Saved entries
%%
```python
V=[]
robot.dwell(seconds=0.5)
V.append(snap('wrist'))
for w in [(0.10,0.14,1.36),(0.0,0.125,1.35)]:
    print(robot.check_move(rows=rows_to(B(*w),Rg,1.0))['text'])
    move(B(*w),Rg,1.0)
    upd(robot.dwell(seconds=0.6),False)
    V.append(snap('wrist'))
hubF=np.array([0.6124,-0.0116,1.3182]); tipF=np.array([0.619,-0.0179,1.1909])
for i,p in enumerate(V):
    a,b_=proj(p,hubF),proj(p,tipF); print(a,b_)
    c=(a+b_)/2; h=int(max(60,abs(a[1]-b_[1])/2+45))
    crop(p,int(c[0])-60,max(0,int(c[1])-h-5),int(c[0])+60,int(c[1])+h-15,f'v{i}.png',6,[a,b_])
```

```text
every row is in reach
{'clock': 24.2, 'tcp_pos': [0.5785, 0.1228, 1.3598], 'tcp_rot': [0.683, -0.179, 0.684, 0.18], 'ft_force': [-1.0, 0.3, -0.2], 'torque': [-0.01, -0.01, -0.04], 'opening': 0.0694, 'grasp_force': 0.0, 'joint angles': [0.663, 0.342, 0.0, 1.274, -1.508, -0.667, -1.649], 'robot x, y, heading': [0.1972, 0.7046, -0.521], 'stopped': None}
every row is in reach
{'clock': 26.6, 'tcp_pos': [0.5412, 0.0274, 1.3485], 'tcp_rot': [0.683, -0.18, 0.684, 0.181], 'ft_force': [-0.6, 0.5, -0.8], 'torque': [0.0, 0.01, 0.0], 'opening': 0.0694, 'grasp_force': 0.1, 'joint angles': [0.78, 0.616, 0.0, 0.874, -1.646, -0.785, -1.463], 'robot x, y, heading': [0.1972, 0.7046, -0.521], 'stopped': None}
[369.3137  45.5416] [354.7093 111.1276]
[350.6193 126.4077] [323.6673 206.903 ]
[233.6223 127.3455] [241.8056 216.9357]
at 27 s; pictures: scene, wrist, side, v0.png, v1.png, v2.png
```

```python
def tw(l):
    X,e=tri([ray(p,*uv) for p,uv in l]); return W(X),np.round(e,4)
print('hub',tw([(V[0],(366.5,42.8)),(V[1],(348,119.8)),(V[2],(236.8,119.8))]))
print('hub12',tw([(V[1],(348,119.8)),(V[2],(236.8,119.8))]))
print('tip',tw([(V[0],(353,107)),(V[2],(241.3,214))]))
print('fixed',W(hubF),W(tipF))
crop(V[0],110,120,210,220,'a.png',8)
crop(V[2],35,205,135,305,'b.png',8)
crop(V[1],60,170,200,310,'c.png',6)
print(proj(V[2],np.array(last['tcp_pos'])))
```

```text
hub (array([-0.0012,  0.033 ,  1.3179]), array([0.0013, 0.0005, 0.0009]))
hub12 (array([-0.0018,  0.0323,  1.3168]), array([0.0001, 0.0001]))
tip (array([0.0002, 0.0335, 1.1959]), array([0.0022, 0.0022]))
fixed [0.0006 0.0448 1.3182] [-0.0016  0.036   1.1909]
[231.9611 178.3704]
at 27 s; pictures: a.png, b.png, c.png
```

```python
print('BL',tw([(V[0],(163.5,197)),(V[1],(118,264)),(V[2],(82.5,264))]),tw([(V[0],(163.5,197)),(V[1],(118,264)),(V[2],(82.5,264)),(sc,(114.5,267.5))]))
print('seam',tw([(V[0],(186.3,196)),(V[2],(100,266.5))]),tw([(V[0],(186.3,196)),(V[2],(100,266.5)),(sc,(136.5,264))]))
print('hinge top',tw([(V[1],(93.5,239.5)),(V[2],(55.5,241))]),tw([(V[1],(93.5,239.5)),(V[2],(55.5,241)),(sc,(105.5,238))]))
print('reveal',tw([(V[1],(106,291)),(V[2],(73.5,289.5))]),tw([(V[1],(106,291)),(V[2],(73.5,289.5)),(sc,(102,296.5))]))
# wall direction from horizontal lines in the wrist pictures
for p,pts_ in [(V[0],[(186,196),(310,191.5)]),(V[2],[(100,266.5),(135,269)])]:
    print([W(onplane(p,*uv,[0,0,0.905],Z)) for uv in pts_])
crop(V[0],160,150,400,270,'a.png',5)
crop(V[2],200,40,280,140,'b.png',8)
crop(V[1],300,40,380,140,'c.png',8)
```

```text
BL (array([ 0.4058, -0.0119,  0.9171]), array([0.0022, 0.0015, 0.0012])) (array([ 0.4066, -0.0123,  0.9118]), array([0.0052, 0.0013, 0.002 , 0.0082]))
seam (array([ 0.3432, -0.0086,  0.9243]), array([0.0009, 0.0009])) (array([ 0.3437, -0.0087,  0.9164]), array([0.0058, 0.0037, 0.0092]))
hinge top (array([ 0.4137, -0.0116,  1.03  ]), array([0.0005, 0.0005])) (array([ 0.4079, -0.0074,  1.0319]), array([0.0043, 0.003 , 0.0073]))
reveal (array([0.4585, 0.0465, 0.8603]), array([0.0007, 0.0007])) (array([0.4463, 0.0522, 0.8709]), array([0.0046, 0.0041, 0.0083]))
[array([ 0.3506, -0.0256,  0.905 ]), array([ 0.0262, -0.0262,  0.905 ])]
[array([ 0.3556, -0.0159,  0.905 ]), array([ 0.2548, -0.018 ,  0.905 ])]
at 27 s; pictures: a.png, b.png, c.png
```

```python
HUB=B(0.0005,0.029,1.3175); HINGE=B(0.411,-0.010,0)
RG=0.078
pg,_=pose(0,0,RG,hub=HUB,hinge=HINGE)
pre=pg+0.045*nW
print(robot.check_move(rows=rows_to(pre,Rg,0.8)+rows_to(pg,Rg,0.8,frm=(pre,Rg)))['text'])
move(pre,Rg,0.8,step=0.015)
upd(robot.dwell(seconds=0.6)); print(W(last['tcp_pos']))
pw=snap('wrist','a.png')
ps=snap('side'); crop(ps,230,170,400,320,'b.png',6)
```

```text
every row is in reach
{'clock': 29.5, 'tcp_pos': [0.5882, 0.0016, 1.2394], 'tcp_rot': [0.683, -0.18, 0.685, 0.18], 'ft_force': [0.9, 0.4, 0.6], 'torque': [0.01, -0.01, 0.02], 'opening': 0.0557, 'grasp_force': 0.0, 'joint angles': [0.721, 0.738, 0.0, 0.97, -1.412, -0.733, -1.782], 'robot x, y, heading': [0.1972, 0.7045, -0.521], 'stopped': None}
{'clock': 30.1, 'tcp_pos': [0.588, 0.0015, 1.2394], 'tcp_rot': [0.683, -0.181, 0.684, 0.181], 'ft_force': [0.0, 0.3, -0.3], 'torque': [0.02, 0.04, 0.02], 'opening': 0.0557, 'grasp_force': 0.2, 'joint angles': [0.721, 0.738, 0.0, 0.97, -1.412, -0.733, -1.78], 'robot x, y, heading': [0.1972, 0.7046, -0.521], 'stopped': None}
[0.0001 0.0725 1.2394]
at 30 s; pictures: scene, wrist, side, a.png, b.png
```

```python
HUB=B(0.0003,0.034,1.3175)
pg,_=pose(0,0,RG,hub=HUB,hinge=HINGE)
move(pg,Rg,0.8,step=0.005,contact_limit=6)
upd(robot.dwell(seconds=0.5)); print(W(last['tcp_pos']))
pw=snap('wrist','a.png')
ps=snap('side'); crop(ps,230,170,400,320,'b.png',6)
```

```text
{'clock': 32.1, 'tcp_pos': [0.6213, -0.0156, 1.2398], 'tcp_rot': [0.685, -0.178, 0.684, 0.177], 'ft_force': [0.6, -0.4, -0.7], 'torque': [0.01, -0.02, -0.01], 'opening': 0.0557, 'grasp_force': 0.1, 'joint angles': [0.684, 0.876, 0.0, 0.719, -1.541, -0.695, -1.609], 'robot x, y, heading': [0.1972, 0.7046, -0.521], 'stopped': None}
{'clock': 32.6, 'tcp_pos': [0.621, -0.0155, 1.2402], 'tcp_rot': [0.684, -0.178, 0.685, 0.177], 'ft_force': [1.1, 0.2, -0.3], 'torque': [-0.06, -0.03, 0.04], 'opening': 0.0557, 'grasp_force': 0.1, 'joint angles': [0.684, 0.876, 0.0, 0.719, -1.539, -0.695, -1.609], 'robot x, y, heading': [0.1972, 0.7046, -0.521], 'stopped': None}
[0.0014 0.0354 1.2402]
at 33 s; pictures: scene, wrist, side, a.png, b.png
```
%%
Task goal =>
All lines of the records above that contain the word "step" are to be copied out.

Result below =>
move(pre,Rg,0.8,step=0.015)
move(pg,Rg,0.8,step=0.005,contact_limit=6)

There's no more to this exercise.